Circuit Theory/Complex Frequency Examples/example12

A voltage source generates a current when connected to an RC branch. Find the values of the resistance and capacitance.

${\displaystyle v(t)=10e^{-t}sin(7t)}$

${\displaystyle i(t)=0.2e^{-t}cos(7t-30^{\circ })}$

knowns and unknowns[edit | edit source]

knowns ${\displaystyle v(t)}$ and ${\displaystyle i(t)}$

unknowns ${\displaystyle RC}$

equations[edit | edit source]

${\displaystyle v_{R}=i*R}$

${\displaystyle i=C*{d \over dt}v_{C}}$

${\displaystyle V_{s}=v_{C}+v_{R}}$

into complex frequency domain symbolically[edit | edit source]

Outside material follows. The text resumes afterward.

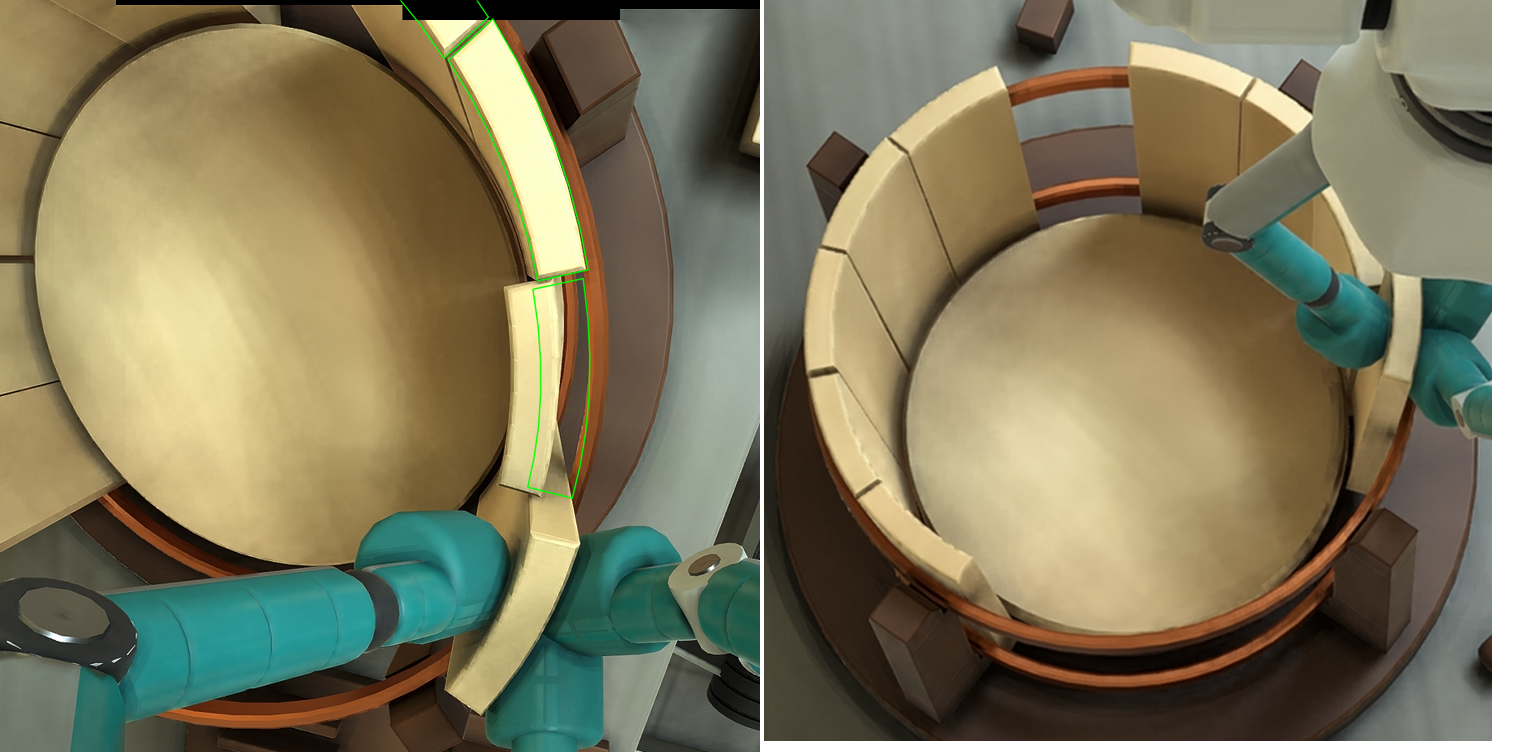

${\displaystyle \mathbb {V} _{R}=\mathbb {I} *R}$

${\displaystyle \mathbb {I} =C*s*\mathbb {V} _{C}}$

${\displaystyle \mathbb {V} _{s}=\mathbb {V} _{R}+\mathbb {V} _{C}}$

Solving symbolically as much as possible:

${\displaystyle \mathbb {V} _{s}=\mathbb {I} *R+{\frac {\mathbb {I} }{C*s}}}$

${\displaystyle {\frac {\mathbb {V} _{s}}{\mathbb {I} }}=R+{\frac {1}{C*s}}}$

${\displaystyle s=\phi +j\omega }$

At this point, symbolic manipulation with mupad fails. Mupad can not separate out symbolically the rectangular or polar expressions. Doing this by hand will result in huge symbolic expressions.

It is easier just to leave the solution in the above symbolic form.

At this point, it seems like there is one equation with two unknowns (R, C). But in reality there are two equations. The real part of the right has to equal the real part on the left. The imaginary on the right has to equal the imaginary on the left. Unfortunately, the values of ${\displaystyle \mathbb {I} }$ and ${\displaystyle \mathbb {V} _{s}}$ will determine the next step.

complex domain math[edit | edit source]

${\displaystyle s=-1+j7}$

${\displaystyle \mathbb {V} _{s}=-j10}$

${\displaystyle \mathbb {I} =0.2*cos(-30^{\circ })+j*0.2*sin(-30^{\circ })=0.1*{\sqrt {3}}-j0.1}$

${\displaystyle {\frac {\mathbb {V} _{s}}{\mathbb {I} }}=25-43.3j}$

${\displaystyle R+{\frac {1}{C*s}}=R+{\frac {-0.14*i-0.02}{C}}}$

Thus ${\displaystyle -43.3j={\frac {-0/14j}{C}}}$

${\displaystyle C={\frac {-0.14j}{-43.3j}}=3.233mF}$

${\displaystyle 25=R+{\frac {-0.02}{C}}}$

${\displaystyle R=25+{\frac {0.02}{.003233}}=31.19ohms}$

Solution can only be found in the complex domain.

Simulation[edit | edit source]

Can not simulate to get the answer, but can simulate the answer to see if matches the sources given.

${\displaystyle period={\frac {2*\pi }{\omega }}=0.8976sec}$

It is clear that the cos, current is leading the voltage. Theoretically should be by -30 + 90 = 60 degrees.

The difference between the peaks is 0.141 seconds approximately. This translates in to degrees:

phase difference = peak difference * 360/period = 56.55 degrees .. approximately 60 degrees.

Magnitude of the current is less than the 0.2 specified, but is close ... approximately 0.18 amps. There is lots of error here. Probably could do more accurately.